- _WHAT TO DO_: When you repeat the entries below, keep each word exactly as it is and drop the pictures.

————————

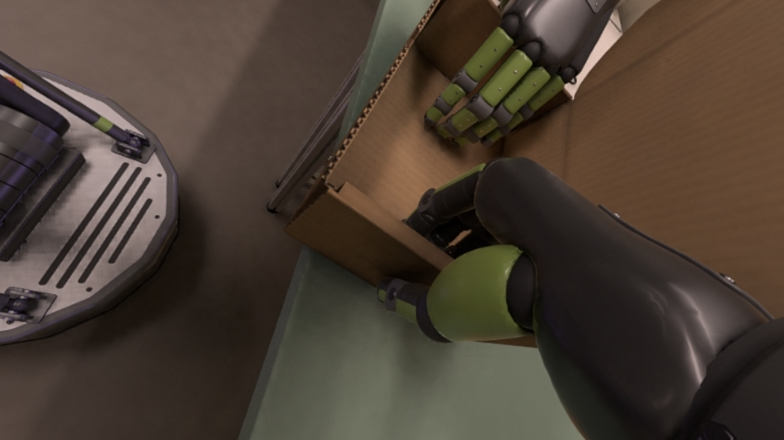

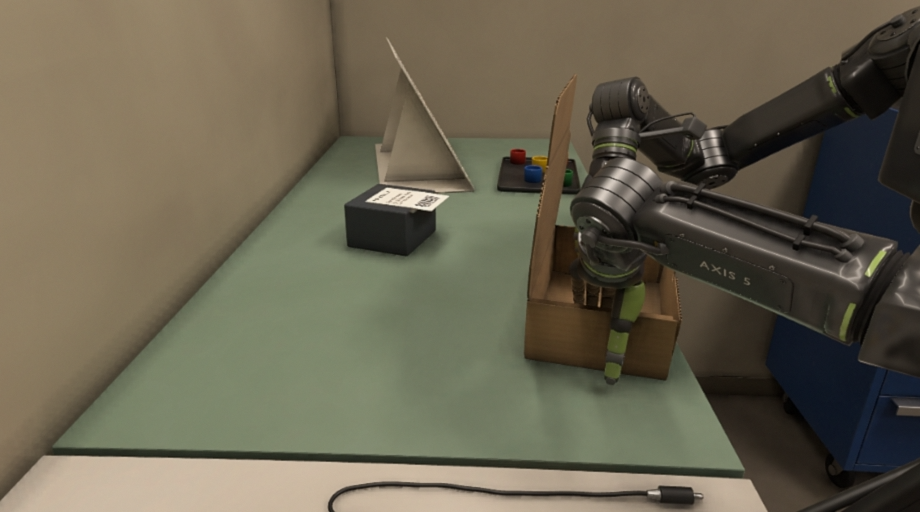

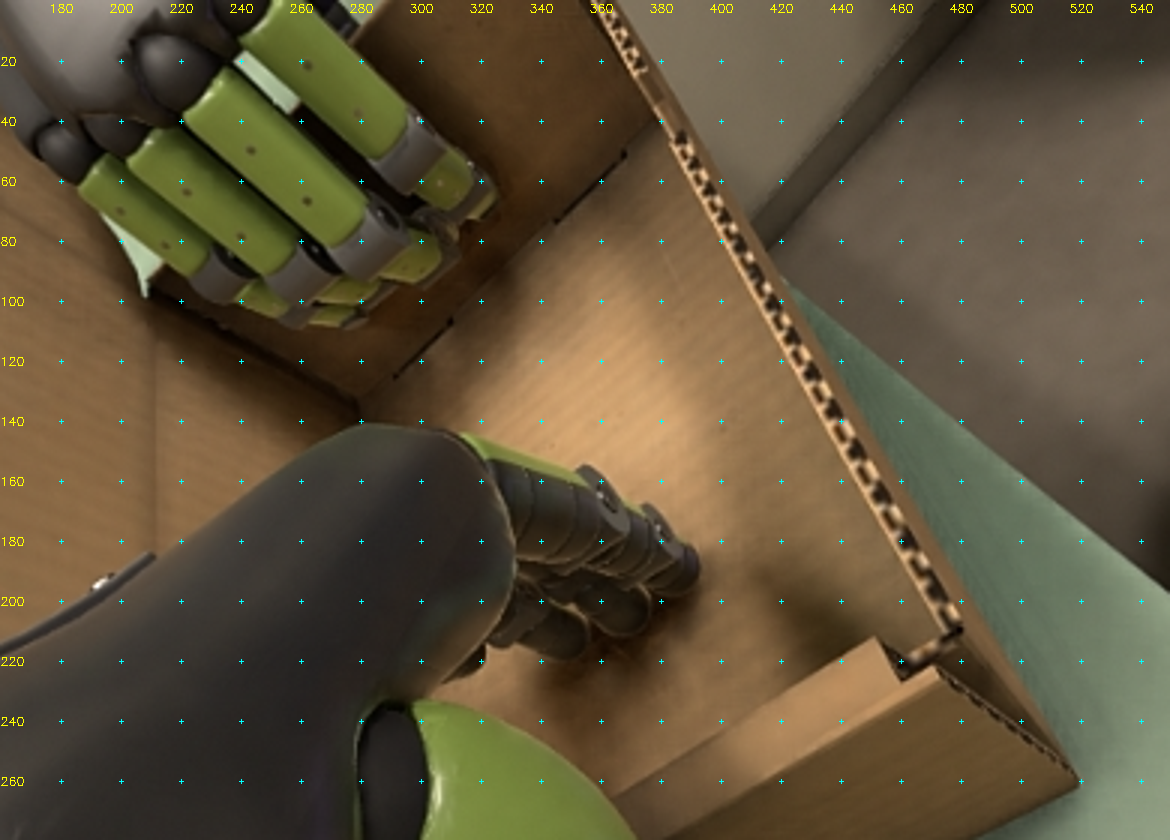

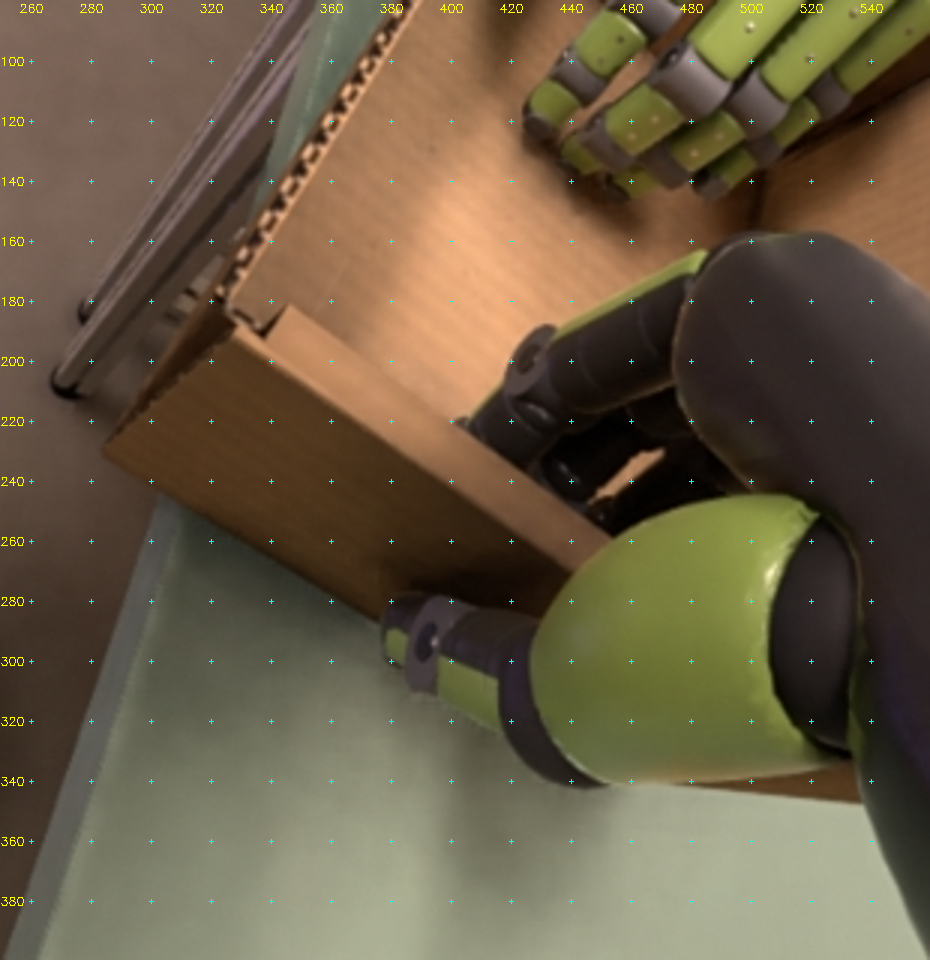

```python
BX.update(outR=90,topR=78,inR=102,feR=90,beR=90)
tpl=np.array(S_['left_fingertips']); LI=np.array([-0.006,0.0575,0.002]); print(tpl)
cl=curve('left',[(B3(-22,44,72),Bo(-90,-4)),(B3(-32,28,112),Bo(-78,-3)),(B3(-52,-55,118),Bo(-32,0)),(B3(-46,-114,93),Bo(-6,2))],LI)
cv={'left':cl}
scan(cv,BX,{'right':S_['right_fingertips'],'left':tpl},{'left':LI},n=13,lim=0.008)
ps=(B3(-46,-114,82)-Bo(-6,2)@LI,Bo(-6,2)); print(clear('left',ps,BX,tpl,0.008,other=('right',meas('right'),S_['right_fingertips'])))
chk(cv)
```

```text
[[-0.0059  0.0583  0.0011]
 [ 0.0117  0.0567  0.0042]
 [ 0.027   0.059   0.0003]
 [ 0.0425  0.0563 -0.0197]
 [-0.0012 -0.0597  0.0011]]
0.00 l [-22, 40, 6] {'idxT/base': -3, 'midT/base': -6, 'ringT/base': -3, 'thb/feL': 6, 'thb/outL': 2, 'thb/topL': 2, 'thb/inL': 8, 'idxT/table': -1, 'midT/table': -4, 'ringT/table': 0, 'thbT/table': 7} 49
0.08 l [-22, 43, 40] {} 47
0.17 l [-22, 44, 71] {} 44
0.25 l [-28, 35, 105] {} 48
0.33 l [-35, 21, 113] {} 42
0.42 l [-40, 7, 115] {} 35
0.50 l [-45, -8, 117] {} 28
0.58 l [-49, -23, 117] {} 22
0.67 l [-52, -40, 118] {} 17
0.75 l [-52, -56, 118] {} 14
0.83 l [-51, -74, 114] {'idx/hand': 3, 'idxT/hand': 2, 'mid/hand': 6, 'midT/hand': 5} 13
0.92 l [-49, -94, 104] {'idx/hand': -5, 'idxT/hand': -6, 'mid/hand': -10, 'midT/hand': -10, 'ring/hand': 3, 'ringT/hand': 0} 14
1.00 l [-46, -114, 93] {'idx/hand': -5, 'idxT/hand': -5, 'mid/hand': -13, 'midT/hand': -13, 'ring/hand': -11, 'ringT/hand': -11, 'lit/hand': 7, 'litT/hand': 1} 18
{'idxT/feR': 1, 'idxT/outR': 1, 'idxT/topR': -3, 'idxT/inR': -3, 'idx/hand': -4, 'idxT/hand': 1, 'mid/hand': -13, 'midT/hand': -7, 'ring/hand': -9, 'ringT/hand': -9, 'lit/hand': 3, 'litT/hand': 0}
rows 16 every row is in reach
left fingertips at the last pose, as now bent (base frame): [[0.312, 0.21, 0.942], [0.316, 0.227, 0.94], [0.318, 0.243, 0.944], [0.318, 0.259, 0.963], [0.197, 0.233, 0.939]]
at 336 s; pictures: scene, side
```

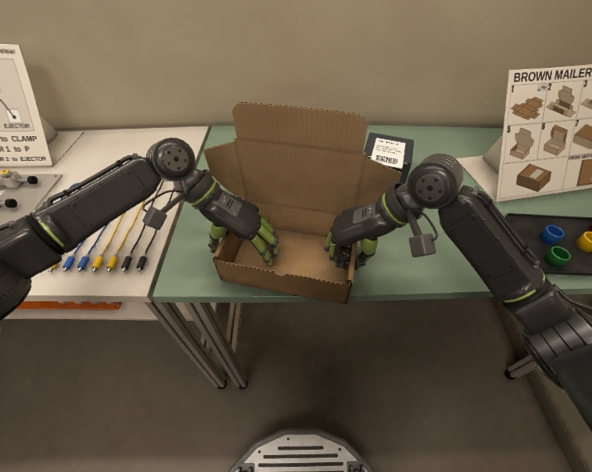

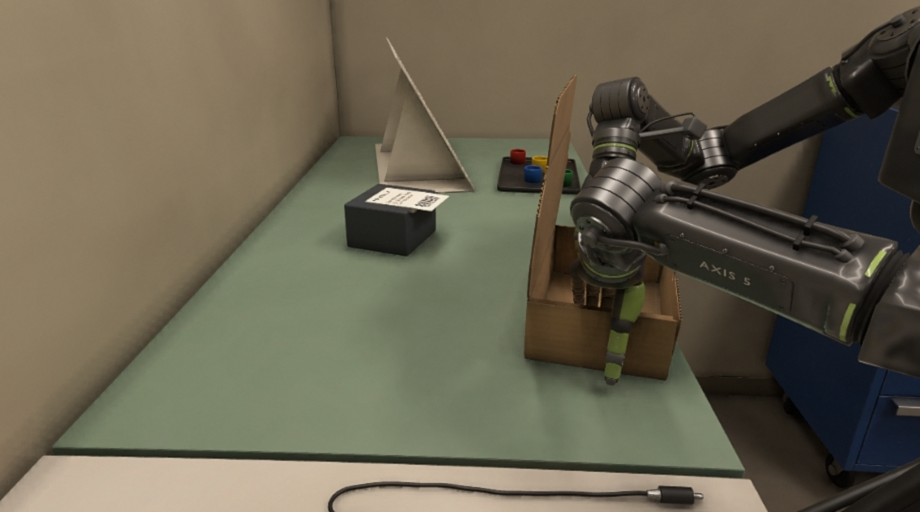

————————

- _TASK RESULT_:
```python
BX.update(outR=90,topR=78,inR=102,feR=90,beR=90)
tpl=np.array(S_['left_fingertips']); LI=np.array([-0.006,0.0575,0.002]); print(tpl)
cl=curve('left',[(B3(-22,44,72),Bo(-90,-4)),(B3(-32,28,112),Bo(-78,-3)),(B3(-52,-55,118),Bo(-32,0)),(B3(-46,-114,93),Bo(-6,2))],LI)
cv={'left':cl}
scan(cv,BX,{'right':S_['right_fingertips'],'left':tpl},{'left':LI},n=13,lim=0.008)
ps=(B3(-46,-114,82)-Bo(-6,2)@LI,Bo(-6,2)); print(clear('left',ps,BX,tpl,0.008,other=('right',meas('right'),S_['right_fingertips'])))
chk(cv)
```

```text
[[-0.0059  0.0583  0.0011]
 [ 0.0117  0.0567  0.0042]
 [ 0.027   0.059   0.0003]
 [ 0.0425  0.0563 -0.0197]
 [-0.0012 -0.0597  0.0011]]
0.00 l [-22, 40, 6] {'idxT/base': -3, 'midT/base': -6, 'ringT/base': -3, 'thb/feL': 6, 'thb/outL': 2, 'thb/topL': 2, 'thb/inL': 8, 'idxT/table': -1, 'midT/table': -4, 'ringT/table': 0, 'thbT/table': 7} 49
0.08 l [-22, 43, 40] {} 47
0.17 l [-22, 44, 71] {} 44
0.25 l [-28, 35, 105] {} 48
0.33 l [-35, 21, 113] {} 42
0.42 l [-40, 7, 115] {} 35
0.50 l [-45, -8, 117] {} 28
0.58 l [-49, -23, 117] {} 22
0.67 l [-52, -40, 118] {} 17
0.75 l [-52, -56, 118] {} 14
0.83 l [-51, -74, 114] {'idx/hand': 3, 'idxT/hand': 2, 'mid/hand': 6, 'midT/hand': 5} 13
0.92 l [-49, -94, 104] {'idx/hand': -5, 'idxT/hand': -6, 'mid/hand': -10, 'midT/hand': -10, 'ring/hand': 3, 'ringT/hand': 0} 14
1.00 l [-46, -114, 93] {'idx/hand': -5, 'idxT/hand': -5, 'mid/hand': -13, 'midT/hand': -13, 'ring/hand': -11, 'ringT/hand': -11, 'lit/hand': 7, 'litT/hand': 1} 18
{'idxT/feR': 1, 'idxT/outR': 1, 'idxT/topR': -3, 'idxT/inR': -3, 'idx/hand': -4, 'idxT/hand': 1, 'mid/hand': -13, 'midT/hand': -7, 'ring/hand': -9, 'ringT/hand': -9, 'lit/hand': 3, 'litT/hand': 0}
rows 16 every row is in reach
left fingertips at the last pose, as now bent (base frame): [[0.312, 0.21, 0.942], [0.316, 0.227, 0.94], [0.318, 0.243, 0.944], [0.318, 0.259, 0.963], [0.197, 0.233, 0.939]]
at 336 s; pictures: scene, side
```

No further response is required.